This is a transcript of his speech:
My brother Sean loved to build. When we were kids, I was the one who played sports and ran for Student Congress, he was always tinkering with things. It wasn’t weird in our house to suddenly come home to the DistroBox disassembled and arranged on the living room floor or Sean crawling around the ventilation shafts because he heard a clicking. There was one time, and I could never prove it, but I think he got to the dog. He was ten, mind you, ten years old and already that gifted. Maybe gifted is the wrong word, because it wasn’t just his talent, it was his curiosity and the absolute joy he got from breaking something apart and seeing how all the pieces mattered. As the years went by, we sort of drifted apart. He was just my weird, nerdy little brother who kept taking apart my stuff. We went to school on opposite sides of the world. He studied engineering and physics, a surprise to no one. I did my thing.
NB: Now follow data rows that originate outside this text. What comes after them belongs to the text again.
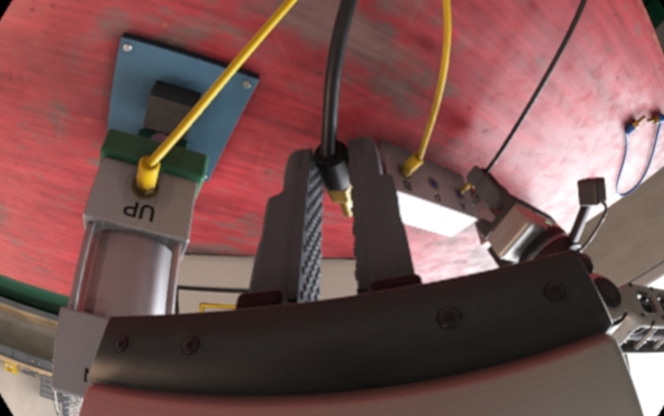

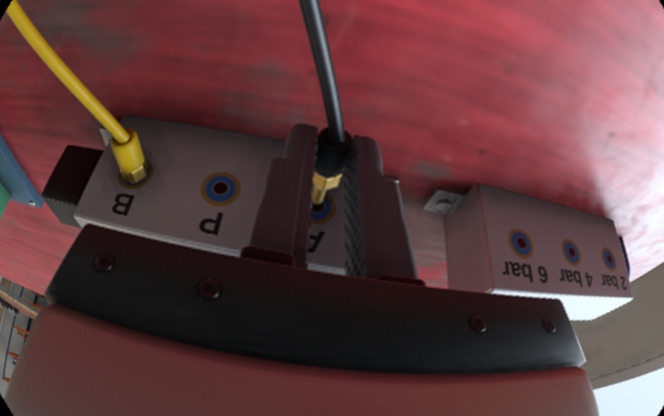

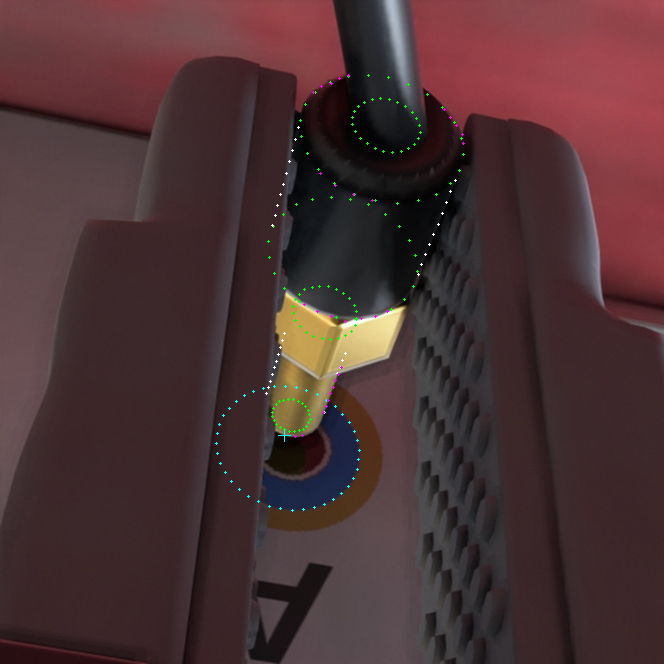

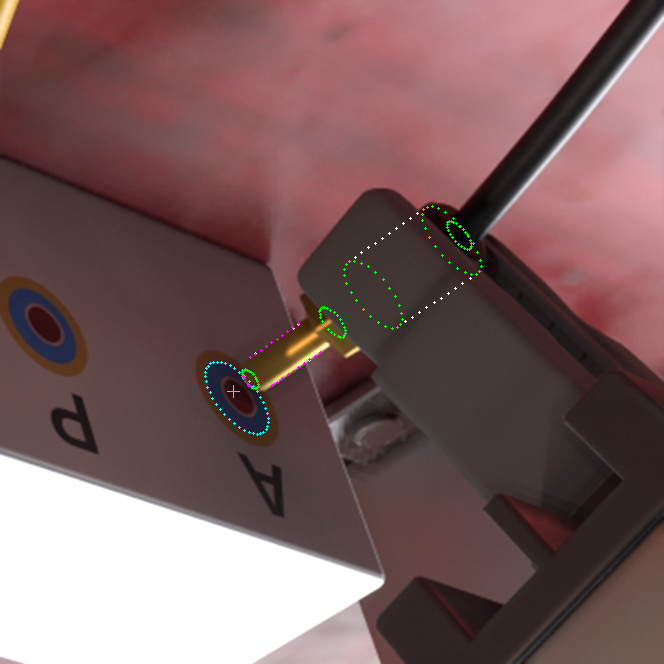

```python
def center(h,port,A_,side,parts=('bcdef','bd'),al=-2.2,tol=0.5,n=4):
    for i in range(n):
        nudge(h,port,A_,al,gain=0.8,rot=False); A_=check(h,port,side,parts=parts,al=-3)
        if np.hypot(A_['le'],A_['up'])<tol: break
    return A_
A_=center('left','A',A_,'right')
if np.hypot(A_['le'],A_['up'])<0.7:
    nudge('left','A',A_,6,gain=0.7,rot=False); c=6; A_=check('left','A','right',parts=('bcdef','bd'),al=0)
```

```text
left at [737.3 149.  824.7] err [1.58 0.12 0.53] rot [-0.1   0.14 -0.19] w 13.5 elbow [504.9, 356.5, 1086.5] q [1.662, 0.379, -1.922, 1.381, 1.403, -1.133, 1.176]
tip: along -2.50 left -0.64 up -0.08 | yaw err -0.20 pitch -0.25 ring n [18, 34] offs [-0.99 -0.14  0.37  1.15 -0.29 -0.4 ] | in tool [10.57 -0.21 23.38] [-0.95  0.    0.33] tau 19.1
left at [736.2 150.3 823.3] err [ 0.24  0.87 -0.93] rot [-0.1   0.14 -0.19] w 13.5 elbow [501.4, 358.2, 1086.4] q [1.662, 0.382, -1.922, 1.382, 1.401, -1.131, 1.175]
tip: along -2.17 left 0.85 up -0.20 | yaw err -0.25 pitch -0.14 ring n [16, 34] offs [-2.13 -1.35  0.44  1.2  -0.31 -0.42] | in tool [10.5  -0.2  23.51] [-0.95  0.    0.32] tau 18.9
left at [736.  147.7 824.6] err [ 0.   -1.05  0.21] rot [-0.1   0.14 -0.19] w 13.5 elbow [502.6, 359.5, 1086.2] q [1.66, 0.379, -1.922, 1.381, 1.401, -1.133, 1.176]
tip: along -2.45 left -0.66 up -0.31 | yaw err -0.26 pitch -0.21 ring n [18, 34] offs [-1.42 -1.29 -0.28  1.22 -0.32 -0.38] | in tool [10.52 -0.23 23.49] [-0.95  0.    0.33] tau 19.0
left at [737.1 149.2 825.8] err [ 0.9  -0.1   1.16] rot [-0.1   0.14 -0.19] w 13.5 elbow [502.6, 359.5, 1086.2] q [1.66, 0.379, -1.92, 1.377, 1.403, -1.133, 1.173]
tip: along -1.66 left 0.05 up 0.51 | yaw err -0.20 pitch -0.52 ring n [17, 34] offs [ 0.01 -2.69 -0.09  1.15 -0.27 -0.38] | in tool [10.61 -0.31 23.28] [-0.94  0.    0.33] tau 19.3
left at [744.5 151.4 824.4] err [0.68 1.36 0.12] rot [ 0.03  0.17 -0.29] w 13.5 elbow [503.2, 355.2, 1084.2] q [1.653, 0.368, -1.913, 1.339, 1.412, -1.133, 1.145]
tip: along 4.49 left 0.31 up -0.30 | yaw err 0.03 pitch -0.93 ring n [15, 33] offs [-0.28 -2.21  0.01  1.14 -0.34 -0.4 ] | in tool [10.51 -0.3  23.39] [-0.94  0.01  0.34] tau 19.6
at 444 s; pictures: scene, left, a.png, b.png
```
As adults, we would check in from time to time but I wouldn’t say we were particularly close. More like acquaintances than brothers. We were just too different. I liked the Phoenix Five, he thought they were derivative. I thought the new Citizenship program was an important way to reward the people who actively want to build a stronger nation. He thought it was elitist. And so it went.
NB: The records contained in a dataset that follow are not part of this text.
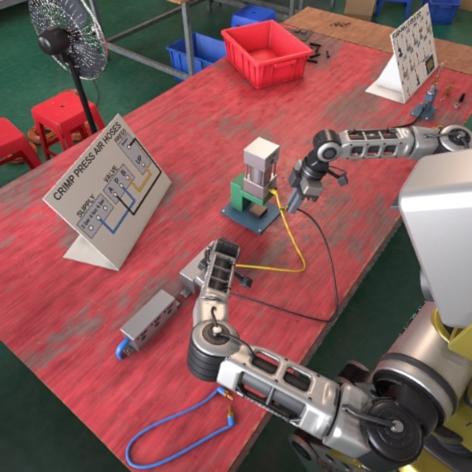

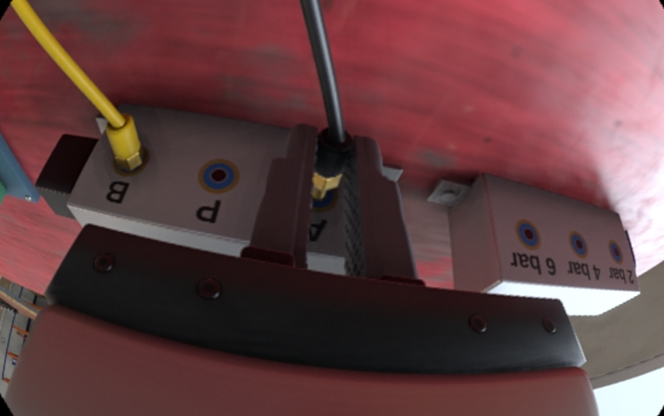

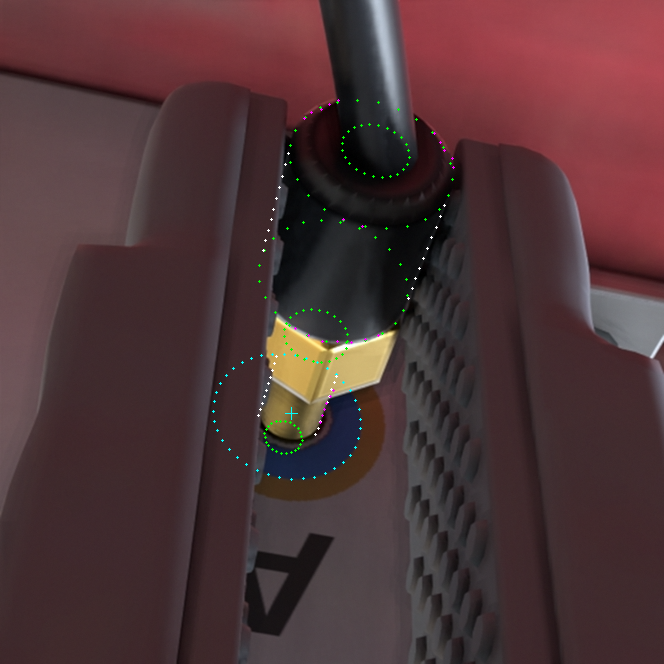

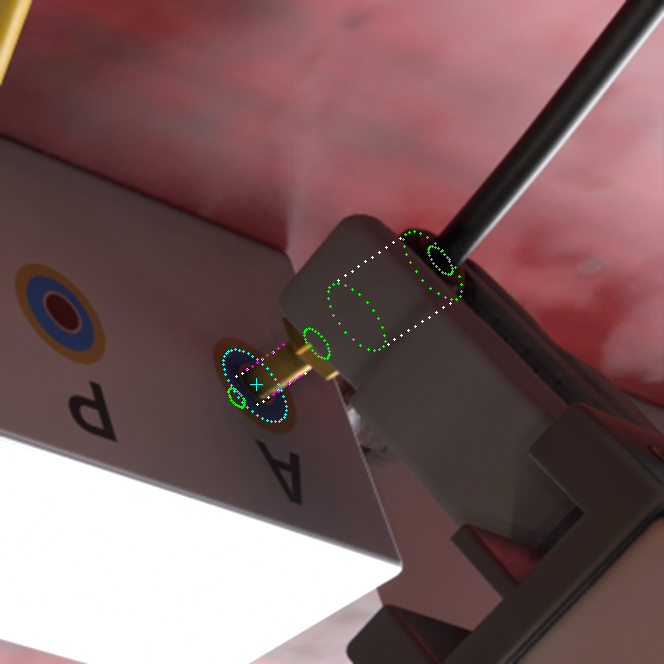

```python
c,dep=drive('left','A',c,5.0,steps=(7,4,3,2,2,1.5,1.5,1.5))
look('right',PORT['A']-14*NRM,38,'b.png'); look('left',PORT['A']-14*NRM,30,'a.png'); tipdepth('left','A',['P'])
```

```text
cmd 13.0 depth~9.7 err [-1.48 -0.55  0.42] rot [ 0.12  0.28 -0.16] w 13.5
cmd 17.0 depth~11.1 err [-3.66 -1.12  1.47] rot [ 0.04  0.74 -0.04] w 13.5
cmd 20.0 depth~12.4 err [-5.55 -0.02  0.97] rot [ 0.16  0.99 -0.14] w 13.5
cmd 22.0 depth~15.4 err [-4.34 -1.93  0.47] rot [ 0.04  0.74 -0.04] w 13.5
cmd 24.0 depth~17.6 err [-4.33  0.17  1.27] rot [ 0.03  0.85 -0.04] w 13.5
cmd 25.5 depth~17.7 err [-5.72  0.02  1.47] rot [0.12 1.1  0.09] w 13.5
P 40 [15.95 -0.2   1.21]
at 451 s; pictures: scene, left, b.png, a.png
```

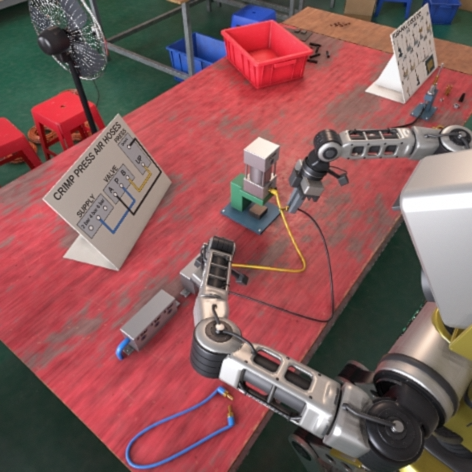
Many years ago, when I won my first district seat, Sean showed up to the victory party. I think an aide must have invited him. To be honest, it never occurred to me to even try. Someone on my staff said they saw him in the corner, obviously uncomfortable around the crowd. He didn’t even come talk to me, just wrote a note and asked someone to give it me. Here’s what it said:

“Hey Stephen, you looked like you had a lot of people to talk to so I didn’t want to interrupt. But I just wanted to say, you’re awesome, man. I know we bicker and fight but it gives me hope that someone who really believes in their convictions is going into government. It’s really exciting and I’m so happy for you. Just remember, no matter what ugliness surrounds you, be brave, be yourself, and you’ll be fine.”
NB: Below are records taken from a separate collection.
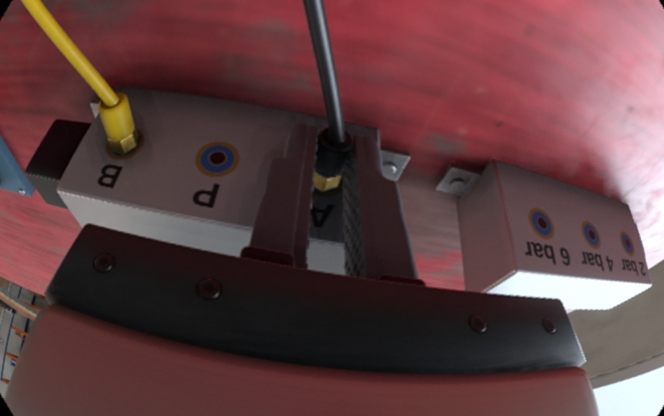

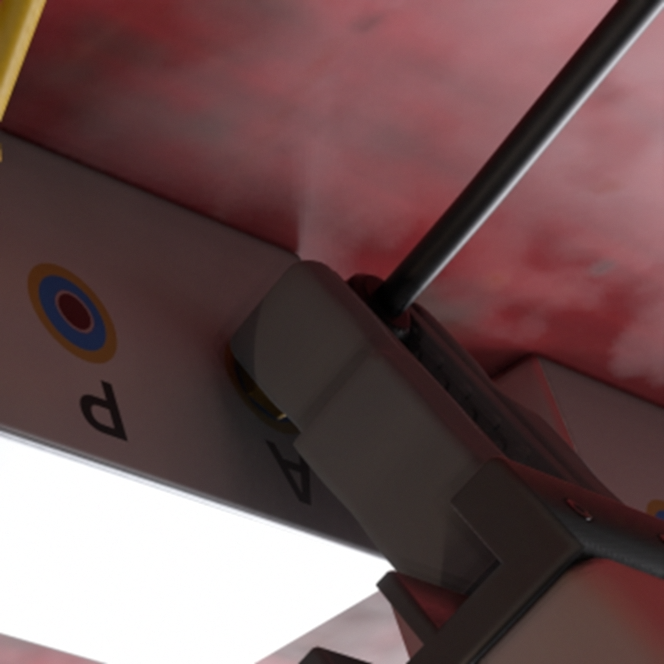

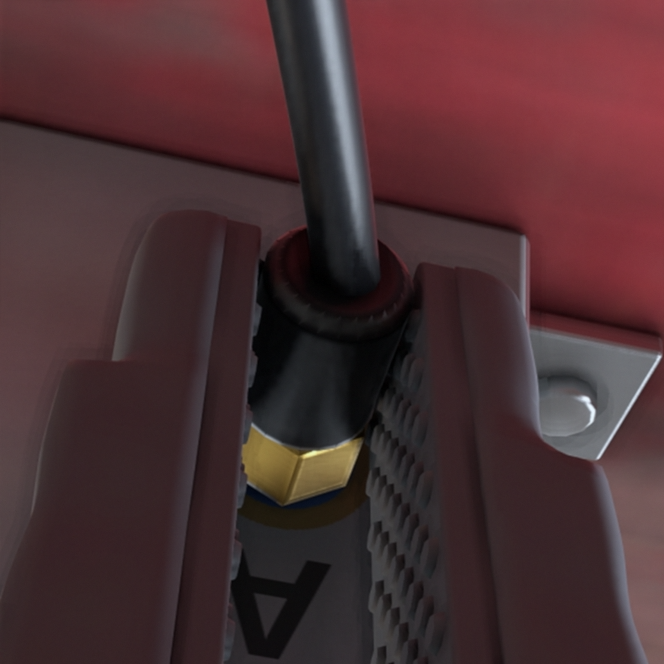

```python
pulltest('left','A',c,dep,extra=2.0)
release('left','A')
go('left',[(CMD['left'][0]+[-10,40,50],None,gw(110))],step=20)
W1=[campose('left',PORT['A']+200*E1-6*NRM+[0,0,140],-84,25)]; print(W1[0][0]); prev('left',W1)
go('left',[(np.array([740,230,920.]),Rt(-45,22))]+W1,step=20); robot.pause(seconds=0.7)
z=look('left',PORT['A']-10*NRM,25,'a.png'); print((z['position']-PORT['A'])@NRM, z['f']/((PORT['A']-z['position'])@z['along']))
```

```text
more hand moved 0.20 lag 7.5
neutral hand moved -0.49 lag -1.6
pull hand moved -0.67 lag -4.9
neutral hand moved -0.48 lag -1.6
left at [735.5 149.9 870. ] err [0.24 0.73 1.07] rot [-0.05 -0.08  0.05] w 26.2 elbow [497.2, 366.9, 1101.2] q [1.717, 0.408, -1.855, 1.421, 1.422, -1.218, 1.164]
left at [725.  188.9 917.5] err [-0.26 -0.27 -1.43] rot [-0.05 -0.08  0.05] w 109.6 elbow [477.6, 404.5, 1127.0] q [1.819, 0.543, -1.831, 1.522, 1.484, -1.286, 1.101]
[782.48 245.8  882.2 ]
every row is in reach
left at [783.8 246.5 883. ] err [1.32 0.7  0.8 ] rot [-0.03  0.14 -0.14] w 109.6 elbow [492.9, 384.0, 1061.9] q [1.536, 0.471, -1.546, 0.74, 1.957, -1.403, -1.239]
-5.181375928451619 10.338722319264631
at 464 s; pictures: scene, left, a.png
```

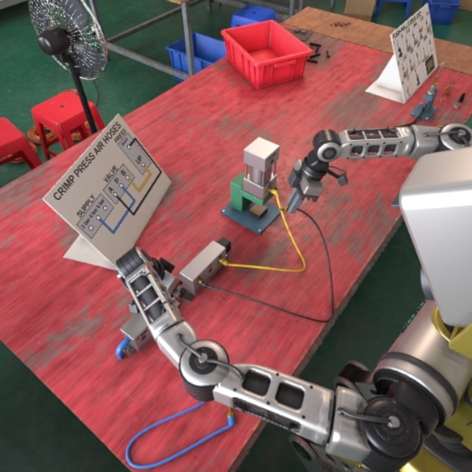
My brother Sean. Sean the destroyer. Sean the rebuilder. Sean was one of the many lost in the Tragedy of 2125. Since then, I’ve never been able to hear one of his aggravating rants on politics or one of his ridiculously dull ramblings about alloys and stress-points. It is a solace that the project that claimed my brother’s life has now been completed. This monument, a small consolation compared to the loss of these people, will at least keep their names alive for the rest of humanity to see forever.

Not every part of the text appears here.